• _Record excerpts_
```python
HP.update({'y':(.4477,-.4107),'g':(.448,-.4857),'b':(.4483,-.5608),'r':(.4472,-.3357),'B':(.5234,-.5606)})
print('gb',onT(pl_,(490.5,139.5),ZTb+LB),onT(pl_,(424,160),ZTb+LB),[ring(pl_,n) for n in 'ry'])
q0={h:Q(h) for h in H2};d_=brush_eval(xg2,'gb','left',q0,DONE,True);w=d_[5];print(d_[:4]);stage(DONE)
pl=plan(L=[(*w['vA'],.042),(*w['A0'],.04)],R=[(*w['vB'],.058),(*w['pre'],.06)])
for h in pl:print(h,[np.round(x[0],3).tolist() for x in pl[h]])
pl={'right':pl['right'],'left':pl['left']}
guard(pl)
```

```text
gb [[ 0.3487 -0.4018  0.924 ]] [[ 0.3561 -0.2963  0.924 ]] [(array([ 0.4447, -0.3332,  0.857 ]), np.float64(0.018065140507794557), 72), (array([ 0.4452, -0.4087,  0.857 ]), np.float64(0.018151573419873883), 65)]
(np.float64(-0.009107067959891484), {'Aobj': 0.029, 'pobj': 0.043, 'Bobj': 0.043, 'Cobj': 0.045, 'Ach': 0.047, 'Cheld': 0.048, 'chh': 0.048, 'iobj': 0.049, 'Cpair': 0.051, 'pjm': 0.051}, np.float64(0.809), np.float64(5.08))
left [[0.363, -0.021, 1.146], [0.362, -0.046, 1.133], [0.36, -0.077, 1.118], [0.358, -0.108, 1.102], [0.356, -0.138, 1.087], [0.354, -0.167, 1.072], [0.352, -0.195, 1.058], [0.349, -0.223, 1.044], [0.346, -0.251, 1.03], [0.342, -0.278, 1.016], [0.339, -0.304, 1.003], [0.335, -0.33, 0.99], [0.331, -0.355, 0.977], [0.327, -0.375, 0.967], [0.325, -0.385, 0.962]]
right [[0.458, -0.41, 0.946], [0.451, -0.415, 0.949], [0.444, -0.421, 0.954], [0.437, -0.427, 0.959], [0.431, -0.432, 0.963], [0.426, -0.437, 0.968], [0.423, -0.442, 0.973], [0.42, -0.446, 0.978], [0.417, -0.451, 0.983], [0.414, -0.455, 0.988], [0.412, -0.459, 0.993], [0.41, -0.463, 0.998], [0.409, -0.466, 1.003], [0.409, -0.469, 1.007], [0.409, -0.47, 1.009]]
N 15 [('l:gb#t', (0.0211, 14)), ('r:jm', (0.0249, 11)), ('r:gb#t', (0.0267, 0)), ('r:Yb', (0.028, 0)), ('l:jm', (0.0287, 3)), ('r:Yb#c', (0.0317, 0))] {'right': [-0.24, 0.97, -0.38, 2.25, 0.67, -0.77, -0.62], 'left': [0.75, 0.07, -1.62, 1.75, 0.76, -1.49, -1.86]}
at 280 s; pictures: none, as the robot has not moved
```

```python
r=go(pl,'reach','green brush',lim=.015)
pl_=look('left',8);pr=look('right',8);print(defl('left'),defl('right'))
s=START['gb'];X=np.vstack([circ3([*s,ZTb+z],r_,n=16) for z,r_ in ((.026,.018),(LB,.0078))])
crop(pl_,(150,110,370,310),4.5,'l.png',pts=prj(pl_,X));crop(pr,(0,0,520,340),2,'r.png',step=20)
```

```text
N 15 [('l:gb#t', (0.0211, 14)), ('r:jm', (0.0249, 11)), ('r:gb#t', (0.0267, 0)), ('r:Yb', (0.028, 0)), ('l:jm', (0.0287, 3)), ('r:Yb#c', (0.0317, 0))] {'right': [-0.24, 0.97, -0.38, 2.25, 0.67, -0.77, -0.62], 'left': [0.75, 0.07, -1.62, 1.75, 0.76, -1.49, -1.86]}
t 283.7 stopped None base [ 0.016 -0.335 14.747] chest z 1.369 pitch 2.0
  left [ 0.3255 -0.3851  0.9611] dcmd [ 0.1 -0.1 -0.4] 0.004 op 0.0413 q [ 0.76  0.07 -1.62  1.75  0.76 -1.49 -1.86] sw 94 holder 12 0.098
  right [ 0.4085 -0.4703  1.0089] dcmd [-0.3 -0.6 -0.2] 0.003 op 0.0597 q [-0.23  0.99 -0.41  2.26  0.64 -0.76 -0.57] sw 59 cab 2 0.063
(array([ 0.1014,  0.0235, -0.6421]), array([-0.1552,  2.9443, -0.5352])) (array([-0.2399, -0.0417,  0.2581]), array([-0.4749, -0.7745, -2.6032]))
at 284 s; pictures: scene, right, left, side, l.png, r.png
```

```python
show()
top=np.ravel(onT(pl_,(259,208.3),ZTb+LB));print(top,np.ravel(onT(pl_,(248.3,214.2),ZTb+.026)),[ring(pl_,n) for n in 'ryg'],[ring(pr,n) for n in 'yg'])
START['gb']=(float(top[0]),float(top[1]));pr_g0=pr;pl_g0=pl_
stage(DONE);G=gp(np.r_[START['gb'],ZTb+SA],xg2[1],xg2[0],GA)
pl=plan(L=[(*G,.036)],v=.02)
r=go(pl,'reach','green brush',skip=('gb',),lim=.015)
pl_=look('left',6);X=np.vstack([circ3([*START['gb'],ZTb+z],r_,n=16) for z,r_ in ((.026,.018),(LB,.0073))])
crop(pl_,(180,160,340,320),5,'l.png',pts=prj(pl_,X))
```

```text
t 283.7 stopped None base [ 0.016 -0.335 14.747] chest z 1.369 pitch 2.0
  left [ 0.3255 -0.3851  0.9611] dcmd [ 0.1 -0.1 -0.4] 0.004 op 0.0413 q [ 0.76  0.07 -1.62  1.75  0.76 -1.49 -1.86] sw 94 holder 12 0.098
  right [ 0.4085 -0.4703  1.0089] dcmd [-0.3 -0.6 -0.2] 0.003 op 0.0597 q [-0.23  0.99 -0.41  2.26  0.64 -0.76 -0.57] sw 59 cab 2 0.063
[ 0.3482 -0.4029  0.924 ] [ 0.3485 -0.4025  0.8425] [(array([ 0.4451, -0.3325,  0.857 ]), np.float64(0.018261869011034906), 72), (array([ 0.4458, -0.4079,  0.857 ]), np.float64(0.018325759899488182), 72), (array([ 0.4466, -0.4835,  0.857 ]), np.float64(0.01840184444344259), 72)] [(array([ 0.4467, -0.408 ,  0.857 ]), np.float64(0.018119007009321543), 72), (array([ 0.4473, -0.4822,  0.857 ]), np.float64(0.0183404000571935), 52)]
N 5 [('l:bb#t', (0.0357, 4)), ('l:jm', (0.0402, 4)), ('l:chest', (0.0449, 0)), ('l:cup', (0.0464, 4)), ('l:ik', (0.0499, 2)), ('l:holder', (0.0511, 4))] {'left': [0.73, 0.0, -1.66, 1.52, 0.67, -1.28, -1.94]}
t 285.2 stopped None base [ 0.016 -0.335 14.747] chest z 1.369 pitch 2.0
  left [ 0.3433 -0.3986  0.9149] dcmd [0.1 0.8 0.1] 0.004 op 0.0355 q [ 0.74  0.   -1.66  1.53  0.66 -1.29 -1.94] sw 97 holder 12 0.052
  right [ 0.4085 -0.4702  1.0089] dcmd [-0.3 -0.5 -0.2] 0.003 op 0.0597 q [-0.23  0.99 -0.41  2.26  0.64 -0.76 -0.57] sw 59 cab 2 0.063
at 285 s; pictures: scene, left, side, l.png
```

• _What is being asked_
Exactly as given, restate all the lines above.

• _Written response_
```python
HP.update({'y':(.4477,-.4107),'g':(.448,-.4857),'b':(.4483,-.5608),'r':(.4472,-.3357),'B':(.5234,-.5606)})
print('gb',onT(pl_,(490.5,139.5),ZTb+LB),onT(pl_,(424,160),ZTb+LB),[ring(pl_,n) for n in 'ry'])
q0={h:Q(h) for h in H2};d_=brush_eval(xg2,'gb','left',q0,DONE,True);w=d_[5];print(d_[:4]);stage(DONE)
pl=plan(L=[(*w['vA'],.042),(*w['A0'],.04)],R=[(*w['vB'],.058),(*w['pre'],.06)])
for h in pl:print(h,[np.round(x[0],3).tolist() for x in pl[h]])
pl={'right':pl['right'],'left':pl['left']}
guard(pl)
```

```text
gb [[ 0.3487 -0.4018  0.924 ]] [[ 0.3561 -0.2963  0.924 ]] [(array([ 0.4447, -0.3332,  0.857 ]), np.float64(0.018065140507794557), 72), (array([ 0.4452, -0.4087,  0.857 ]), np.float64(0.018151573419873883), 65)]
(np.float64(-0.009107067959891484), {'Aobj': 0.029, 'pobj': 0.043, 'Bobj': 0.043, 'Cobj': 0.045, 'Ach': 0.047, 'Cheld': 0.048, 'chh': 0.048, 'iobj': 0.049, 'Cpair': 0.051, 'pjm': 0.051}, np.float64(0.809), np.float64(5.08))
left [[0.363, -0.021, 1.146], [0.362, -0.046, 1.133], [0.36, -0.077, 1.118], [0.358, -0.108, 1.102], [0.356, -0.138, 1.087], [0.354, -0.167, 1.072], [0.352, -0.195, 1.058], [0.349, -0.223, 1.044], [0.346, -0.251, 1.03], [0.342, -0.278, 1.016], [0.339, -0.304, 1.003], [0.335, -0.33, 0.99], [0.331, -0.355, 0.977], [0.327, -0.375, 0.967], [0.325, -0.385, 0.962]]
right [[0.458, -0.41, 0.946], [0.451, -0.415, 0.949], [0.444, -0.421, 0.954], [0.437, -0.427, 0.959], [0.431, -0.432, 0.963], [0.426, -0.437, 0.968], [0.423, -0.442, 0.973], [0.42, -0.446, 0.978], [0.417, -0.451, 0.983], [0.414, -0.455, 0.988], [0.412, -0.459, 0.993], [0.41, -0.463, 0.998], [0.409, -0.466, 1.003], [0.409, -0.469, 1.007], [0.409, -0.47, 1.009]]
N 15 [('l:gb#t', (0.0211, 14)), ('r:jm', (0.0249, 11)), ('r:gb#t', (0.0267, 0)), ('r:Yb', (0.028, 0)), ('l:jm', (0.0287, 3)), ('r:Yb#c', (0.0317, 0))] {'right': [-0.24, 0.97, -0.38, 2.25, 0.67, -0.77, -0.62], 'left': [0.75, 0.07, -1.62, 1.75, 0.76, -1.49, -1.86]}
at 280 s; pictures: none, as the robot has not moved
```

```python
r=go(pl,'reach','green brush',lim=.015)
pl_=look('left',8);pr=look('right',8);print(defl('left'),defl('right'))
s=START['gb'];X=np.vstack([circ3([*s,ZTb+z],r_,n=16) for z,r_ in ((.026,.018),(LB,.0078))])
crop(pl_,(150,110,370,310),4.5,'l.png',pts=prj(pl_,X));crop(pr,(0,0,520,340),2,'r.png',step=20)
```

```text
N 15 [('l:gb#t', (0.0211, 14)), ('r:jm', (0.0249, 11)), ('r:gb#t', (0.0267, 0)), ('r:Yb', (0.028, 0)), ('l:jm', (0.0287, 3)), ('r:Yb#c', (0.0317, 0))] {'right': [-0.24, 0.97, -0.38, 2.25, 0.67, -0.77, -0.62], 'left': [0.75, 0.07, -1.62, 1.75, 0.76, -1.49, -1.86]}
t 283.7 stopped None base [ 0.016 -0.335 14.747] chest z 1.369 pitch 2.0
  left [ 0.3255 -0.3851  0.9611] dcmd [ 0.1 -0.1 -0.4] 0.004 op 0.0413 q [ 0.76  0.07 -1.62  1.75  0.76 -1.49 -1.86] sw 94 holder 12 0.098
  right [ 0.4085 -0.4703  1.0089] dcmd [-0.3 -0.6 -0.2] 0.003 op 0.0597 q [-0.23  0.99 -0.41  2.26  0.64 -0.76 -0.57] sw 59 cab 2 0.063
(array([ 0.1014,  0.0235, -0.6421]), array([-0.1552,  2.9443, -0.5352])) (array([-0.2399, -0.0417,  0.2581]), array([-0.4749, -0.7745, -2.6032]))
at 284 s; pictures: scene, right, left, side, l.png, r.png
```

```python
show()
top=np.ravel(onT(pl_,(259,208.3),ZTb+LB));print(top,np.ravel(onT(pl_,(248.3,214.2),ZTb+.026)),[ring(pl_,n) for n in 'ryg'],[ring(pr,n) for n in 'yg'])
START['gb']=(float(top[0]),float(top[1]));pr_g0=pr;pl_g0=pl_
stage(DONE);G=gp(np.r_[START['gb'],ZTb+SA],xg2[1],xg2[0],GA)
pl=plan(L=[(*G,.036)],v=.02)
r=go(pl,'reach','green brush',skip=('gb',),lim=.015)
pl_=look('left',6);X=np.vstack([circ3([*START['gb'],ZTb+z],r_,n=16) for z,r_ in ((.026,.018),(LB,.0073))])
crop(pl_,(180,160,340,320),5,'l.png',pts=prj(pl_,X))
```

```text
t 283.7 stopped None base [ 0.016 -0.335 14.747] chest z 1.369 pitch 2.0
  left [ 0.3255 -0.3851  0.9611] dcmd [ 0.1 -0.1 -0.4] 0.004 op 0.0413 q [ 0.76  0.07 -1.62  1.75  0.76 -1.49 -1.86] sw 94 holder 12 0.098
  right [ 0.4085 -0.4703  1.0089] dcmd [-0.3 -0.6 -0.2] 0.003 op 0.0597 q [-0.23  0.99 -0.41  2.26  0.64 -0.76 -0.57] sw 59 cab 2 0.063
[ 0.3482 -0.4029  0.924 ] [ 0.3485 -0.4025  0.8425] [(array([ 0.4451, -0.3325,  0.857 ]), np.float64(0.018261869011034906), 72), (array([ 0.4458, -0.4079,  0.857 ]), np.float64(0.018325759899488182), 72), (array([ 0.4466, -0.4835,  0.857 ]), np.float64(0.01840184444344259), 72)] [(array([ 0.4467, -0.408 ,  0.857 ]), np.float64(0.018119007009321543), 72), (array([ 0.4473, -0.4822,  0.857 ]), np.float64(0.0183404000571935), 52)]
N 5 [('l:bb#t', (0.0357, 4)), ('l:jm', (0.0402, 4)), ('l:chest', (0.0449, 0)), ('l:cup', (0.0464, 4)), ('l:ik', (0.0499, 2)), ('l:holder', (0.0511, 4))] {'left': [0.73, 0.0, -1.66, 1.52, 0.67, -1.28, -1.94]}
t 285.2 stopped None base [ 0.016 -0.335 14.747] chest z 1.369 pitch 2.0
  left [ 0.3433 -0.3986  0.9149] dcmd [0.1 0.8 0.1] 0.004 op 0.0355 q [ 0.74  0.   -1.66  1.53  0.66 -1.29 -1.94] sw 97 holder 12 0.052
  right [ 0.4085 -0.4702  1.0089] dcmd [-0.3 -0.5 -0.2] 0.003 op 0.0597 q [-0.23  0.99 -0.41  2.26  0.64 -0.76 -0.57] sw 59 cab 2 0.063
at 285 s; pictures: scene, left, side, l.png
```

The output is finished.